[proofplan] We introduce the perturbation value function $p(u)=\inf_x\{f(x)+g(Ax+u)\}$, so the primal value is $p(0)$. The relative-interior condition implies that $0$ lies in the relative interior of $\operatorname{dom} p$, which is the regularity needed to separate points below the epigraph of $p$ without an abnormal vertical multiplier. The conjugate of $p$ is computed explicitly as $p^*(y)=f^*(-A^\top y)+g^*(y)$, so the separating hyperplanes give $p(0)=\sup_y -p^*(y)$, which is precisely the dual equality.
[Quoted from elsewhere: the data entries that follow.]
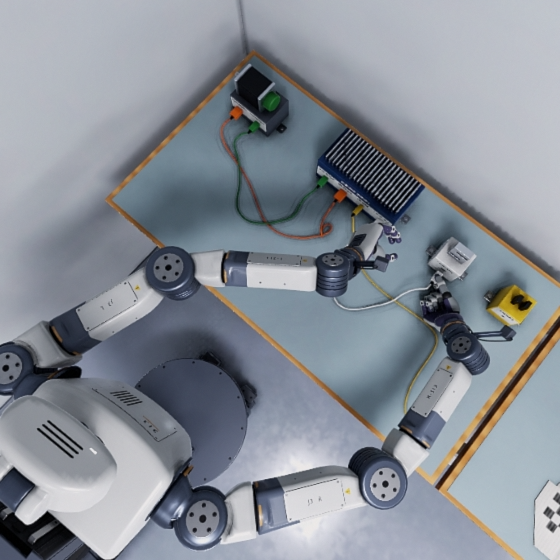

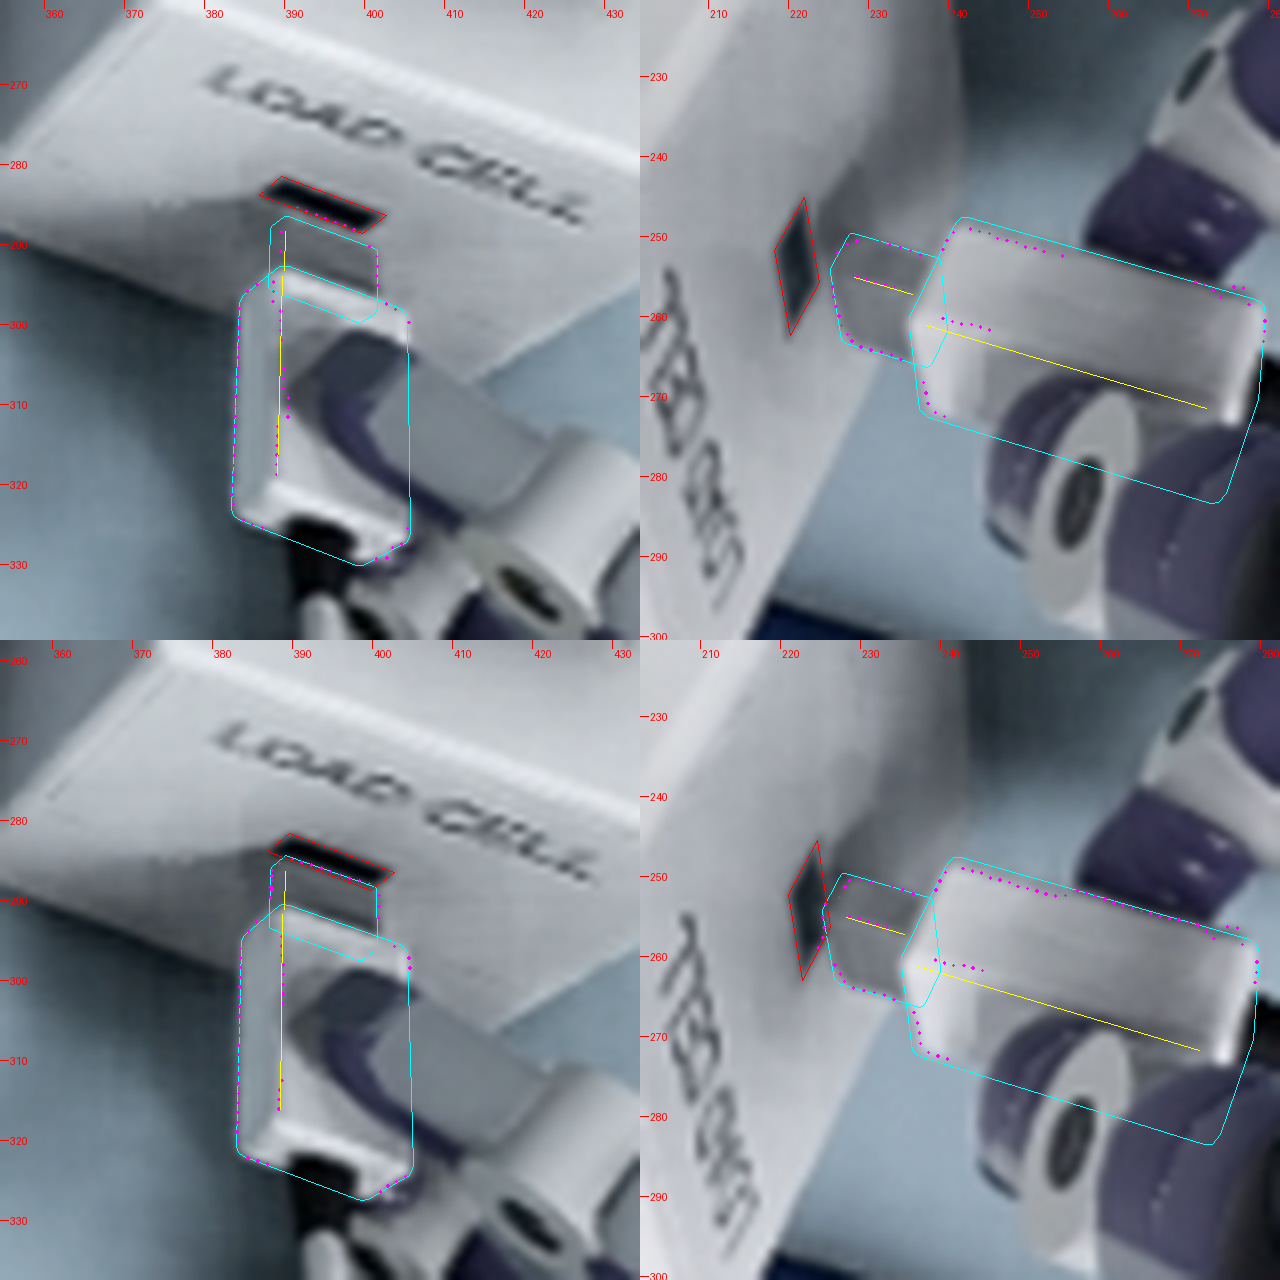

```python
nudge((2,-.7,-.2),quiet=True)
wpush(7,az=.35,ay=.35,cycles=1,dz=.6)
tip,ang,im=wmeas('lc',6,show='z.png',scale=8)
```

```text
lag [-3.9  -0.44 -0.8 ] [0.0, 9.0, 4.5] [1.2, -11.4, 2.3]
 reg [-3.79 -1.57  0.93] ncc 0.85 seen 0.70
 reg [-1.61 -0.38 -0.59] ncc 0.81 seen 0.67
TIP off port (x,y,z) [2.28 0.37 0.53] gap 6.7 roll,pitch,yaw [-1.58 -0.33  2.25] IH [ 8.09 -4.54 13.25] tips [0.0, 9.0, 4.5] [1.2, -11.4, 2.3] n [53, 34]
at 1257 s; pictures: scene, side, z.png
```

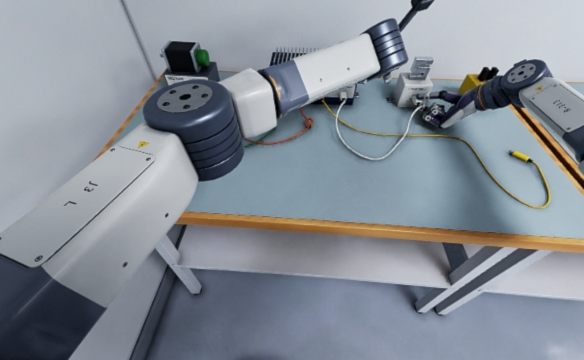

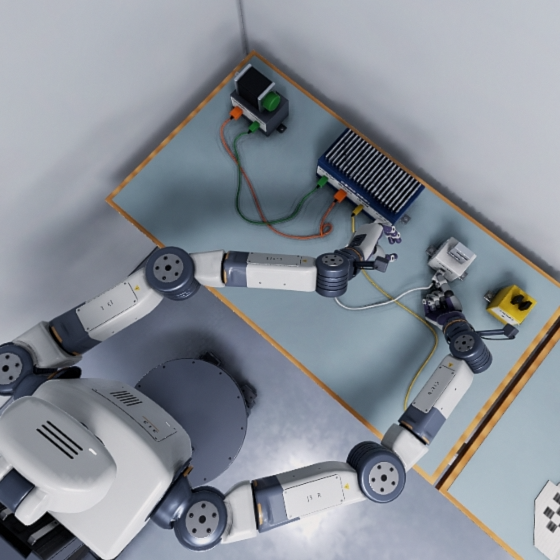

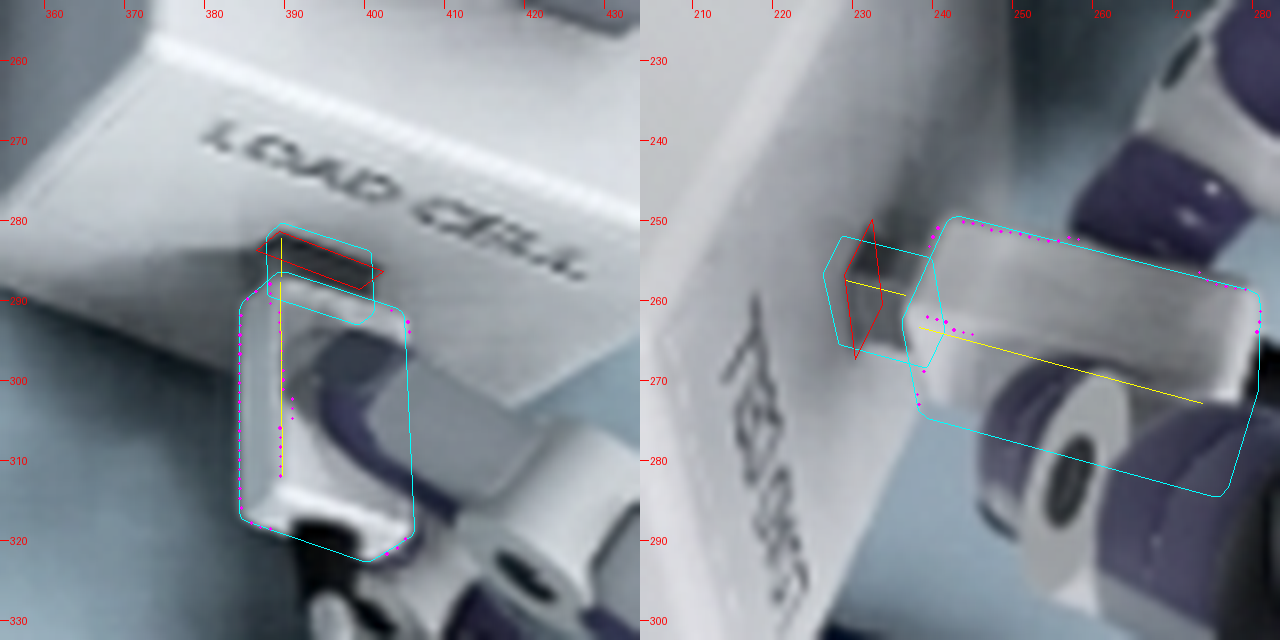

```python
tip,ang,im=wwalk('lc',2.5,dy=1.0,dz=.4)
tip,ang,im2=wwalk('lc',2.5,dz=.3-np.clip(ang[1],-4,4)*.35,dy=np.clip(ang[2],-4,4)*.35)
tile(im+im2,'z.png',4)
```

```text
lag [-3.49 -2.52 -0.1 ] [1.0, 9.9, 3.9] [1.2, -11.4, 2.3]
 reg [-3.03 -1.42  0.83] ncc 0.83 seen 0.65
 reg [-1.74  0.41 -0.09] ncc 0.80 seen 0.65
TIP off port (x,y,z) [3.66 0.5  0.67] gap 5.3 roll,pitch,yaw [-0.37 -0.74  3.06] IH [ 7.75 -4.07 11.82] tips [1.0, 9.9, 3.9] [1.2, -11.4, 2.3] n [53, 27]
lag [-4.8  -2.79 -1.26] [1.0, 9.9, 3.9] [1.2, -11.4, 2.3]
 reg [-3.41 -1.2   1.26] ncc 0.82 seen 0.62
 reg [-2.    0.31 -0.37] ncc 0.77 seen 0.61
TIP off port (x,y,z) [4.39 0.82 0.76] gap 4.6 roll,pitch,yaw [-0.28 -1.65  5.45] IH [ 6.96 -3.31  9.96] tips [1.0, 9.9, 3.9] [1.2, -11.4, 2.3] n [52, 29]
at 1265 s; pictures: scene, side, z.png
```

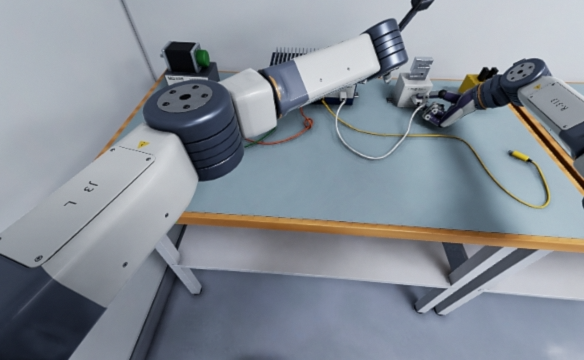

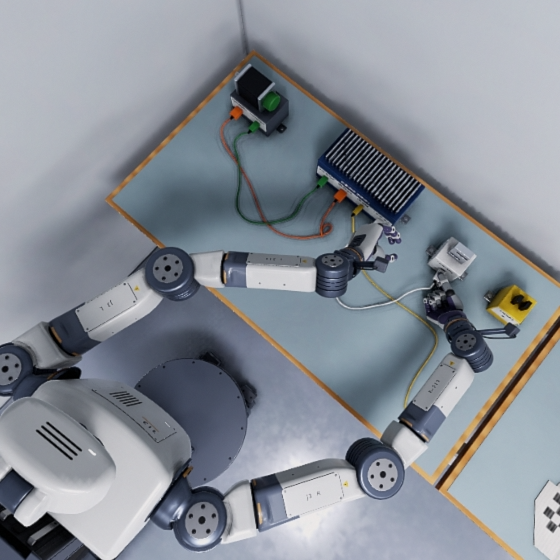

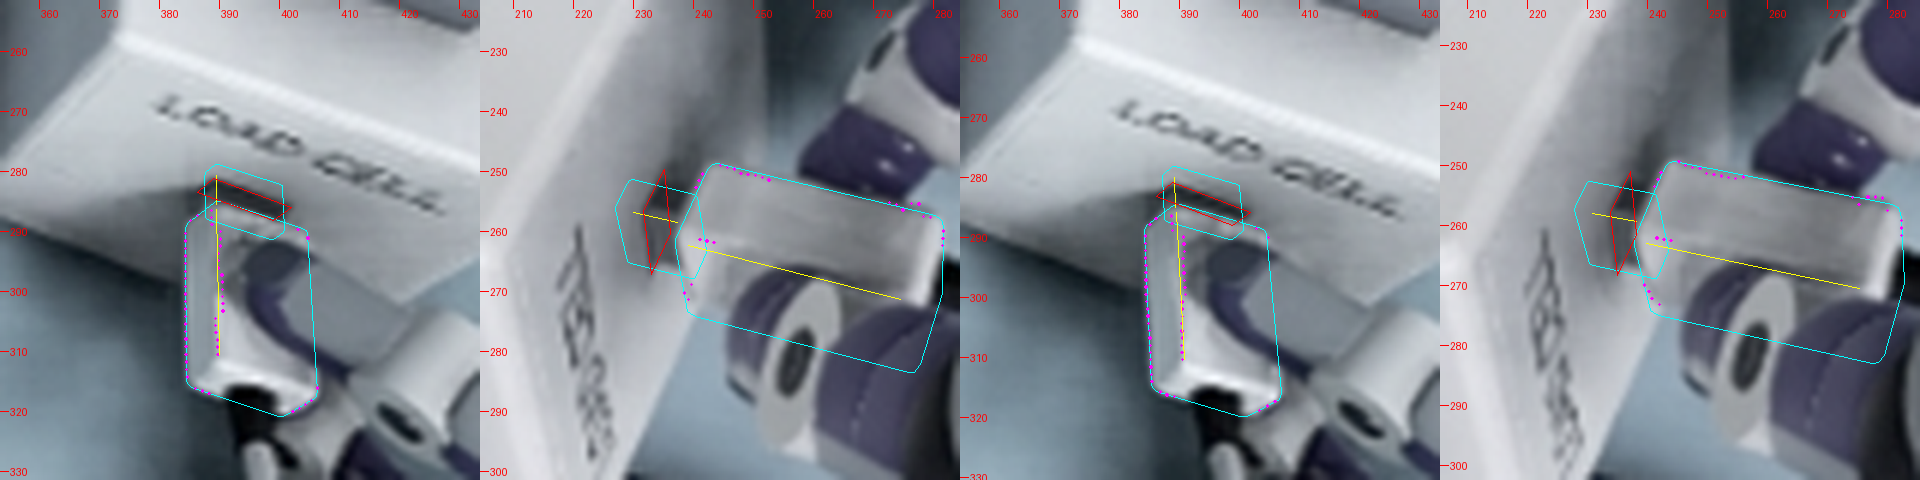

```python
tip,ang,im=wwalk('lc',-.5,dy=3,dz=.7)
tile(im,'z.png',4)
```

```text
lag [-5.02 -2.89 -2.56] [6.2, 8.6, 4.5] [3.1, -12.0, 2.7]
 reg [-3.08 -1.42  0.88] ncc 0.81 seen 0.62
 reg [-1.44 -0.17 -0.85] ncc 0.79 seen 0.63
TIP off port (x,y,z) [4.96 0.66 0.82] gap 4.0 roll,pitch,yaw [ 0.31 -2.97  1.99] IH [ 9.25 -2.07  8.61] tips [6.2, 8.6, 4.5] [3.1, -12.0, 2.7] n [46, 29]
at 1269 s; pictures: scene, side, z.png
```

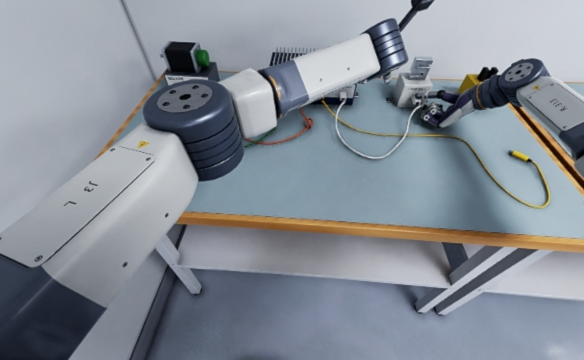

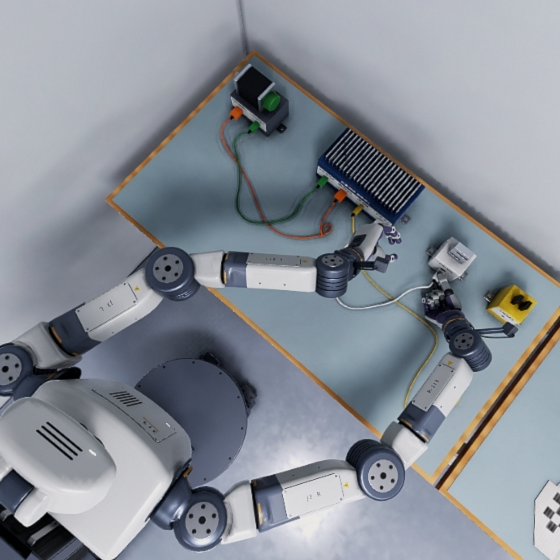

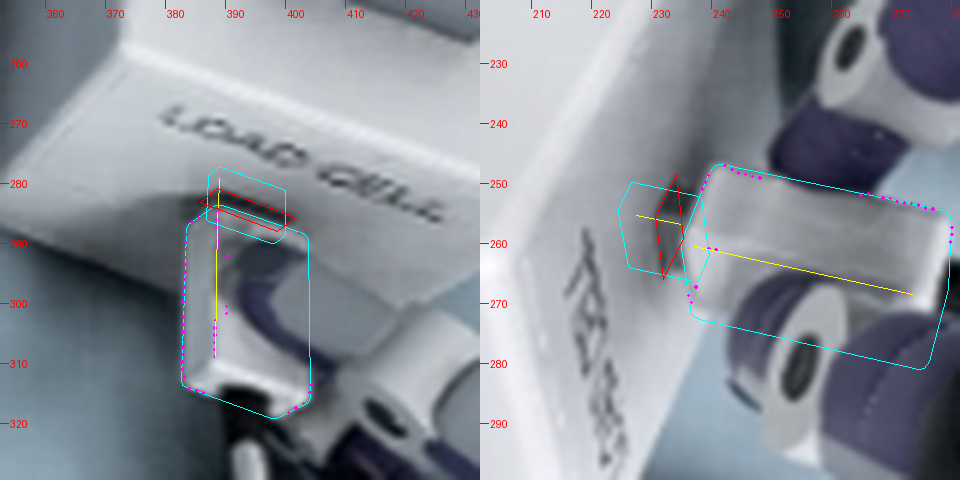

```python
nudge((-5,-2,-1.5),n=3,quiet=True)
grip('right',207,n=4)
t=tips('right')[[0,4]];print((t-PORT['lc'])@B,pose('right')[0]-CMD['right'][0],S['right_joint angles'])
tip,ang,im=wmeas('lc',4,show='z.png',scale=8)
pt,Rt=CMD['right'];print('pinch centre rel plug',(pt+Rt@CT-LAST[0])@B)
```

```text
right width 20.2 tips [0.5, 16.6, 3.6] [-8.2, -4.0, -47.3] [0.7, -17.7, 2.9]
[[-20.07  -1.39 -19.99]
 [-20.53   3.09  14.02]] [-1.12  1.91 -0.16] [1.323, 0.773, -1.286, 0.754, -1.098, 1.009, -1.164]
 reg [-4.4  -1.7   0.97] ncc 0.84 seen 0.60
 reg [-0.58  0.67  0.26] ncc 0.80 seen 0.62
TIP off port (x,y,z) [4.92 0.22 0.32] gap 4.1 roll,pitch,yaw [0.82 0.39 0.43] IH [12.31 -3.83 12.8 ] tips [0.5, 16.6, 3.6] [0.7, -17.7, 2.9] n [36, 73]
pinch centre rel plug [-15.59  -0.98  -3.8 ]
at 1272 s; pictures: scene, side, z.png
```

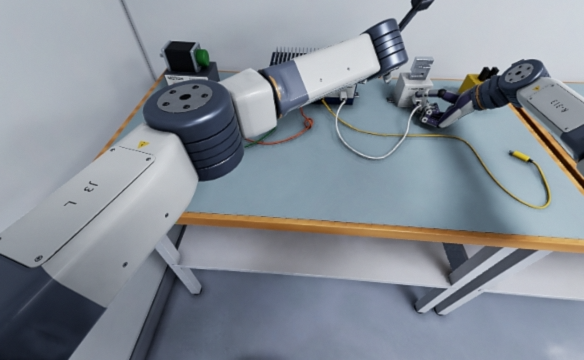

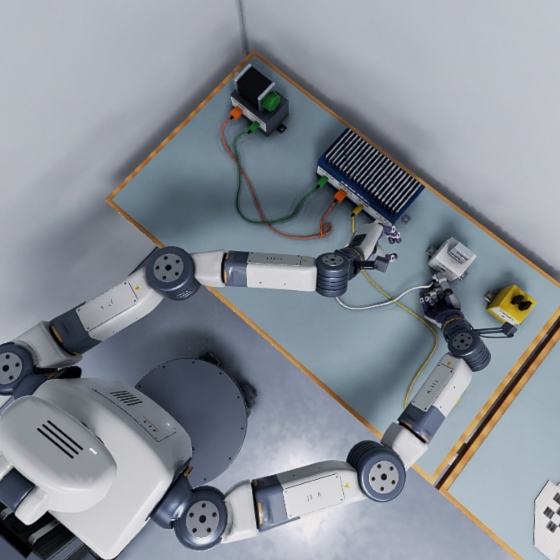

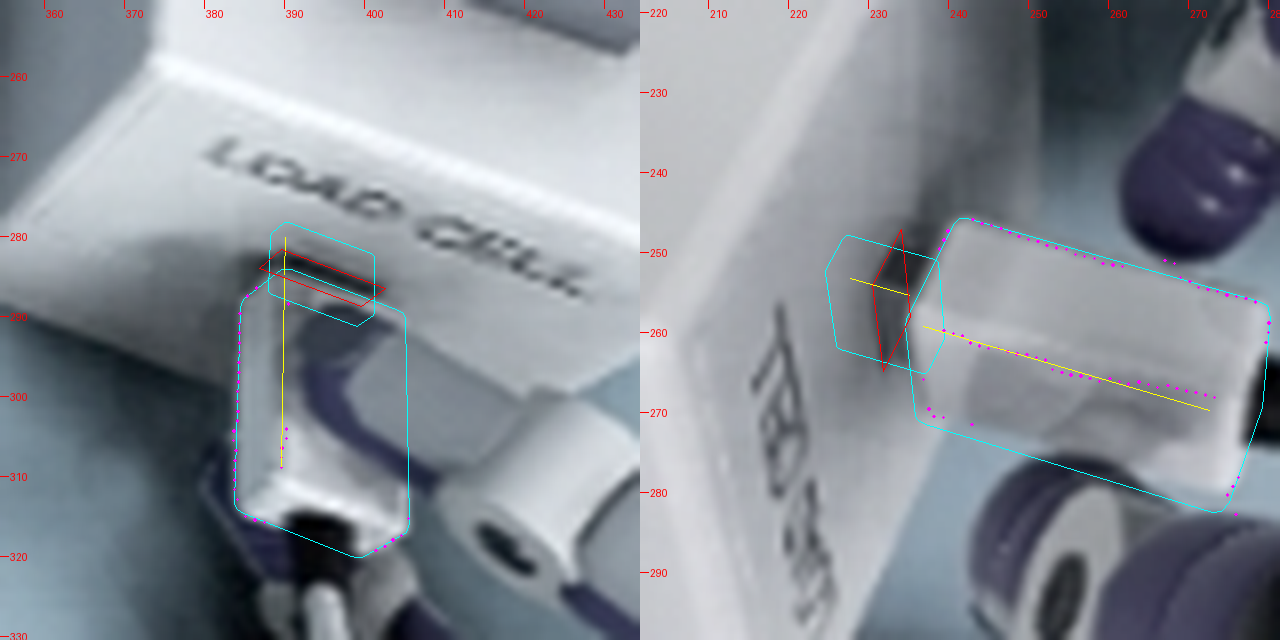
If a primal minimizer exists and the value is finite, a supporting hyperplane to $\operatorname{epi} p$ at $(0,p(0))$ gives a dual optimizer, and equality in the two Fenchel inequalities yields the stated subgradient certificates. [/proofplan]

[step:Define the perturbation function and identify its domain] Define the perturbation value function $p: \mathbb{R}^m \to [-\infty,\infty]$ by \begin{align*} p(u)=\inf_{x \in \mathbb{R}^n}\{f(x)+g(Ax+u)\}. \end{align*} Then the primal value is $p(0)$. Since $f$ and $g$ are convex, the function $p$ is convex: if $u_1,u_2 \in \mathbb{R}^m$, $\lambda \in [0,1]$, and $x_1,x_2 \in \mathbb{R}^n$, then by linearity of $A$ and convexity of $f$ and $g$, \begin{align*} f(\lambda x_1+(1-\lambda)x_2)+g(A(\lambda x_1+(1-\lambda)x_2)+\lambda u_1+(1-\lambda)u_2) \leq \lambda[f(x_1)+g(Ax_1+u_1)]+(1-\lambda)[f(x_2)+g(Ax_2+u_2)]. \end{align*} Taking infima over $x_1$ and $x_2$ gives \begin{align*} p(\lambda u_1+(1-\lambda)u_2)\leq \lambda p(u_1)+(1-\lambda)p(u_2). \end{align*} The effective domain of $p$ is \begin{align*} \operatorname{dom} p=\operatorname{dom} g-A(\operatorname{dom} f). \end{align*} Indeed, $p(u)<\infty$ exactly when there exists $x \in \operatorname{dom} f$ such that $Ax+u \in \operatorname{dom} g$, which is equivalent to $u \in \operatorname{dom} g-A(\operatorname{dom} f)$. Because $A(\operatorname{dom} f)$ and $\operatorname{dom} g$ are convex subsets of $\mathbb{R}^m$ and \begin{align*} \operatorname{ri}(A(\operatorname{dom} f)) \cap \operatorname{ri}(\operatorname{dom} g) \ne \varnothing, \end{align*} choose $a\in\operatorname{ri}(A(\operatorname{dom} f)) \cap \operatorname{ri}(\operatorname{dom} g)$. The finite-dimensional relative-interior difference formula for nonempty convex sets gives \begin{align*} \operatorname{ri}(\operatorname{dom} g-A(\operatorname{dom} f))=\operatorname{ri}(\operatorname{dom} g)-\operatorname{ri}(A(\operatorname{dom} f)). \end{align*} Since $a-a=0$ belongs to the right-hand side, applying this formula with $C=A(\operatorname{dom} f)$ and $D=\operatorname{dom} g$ yields \begin{align*} 0 \in \operatorname{ri}(\operatorname{dom} g-A(\operatorname{dom} f))=\operatorname{ri}(\operatorname{dom} p). \end{align*} [/step]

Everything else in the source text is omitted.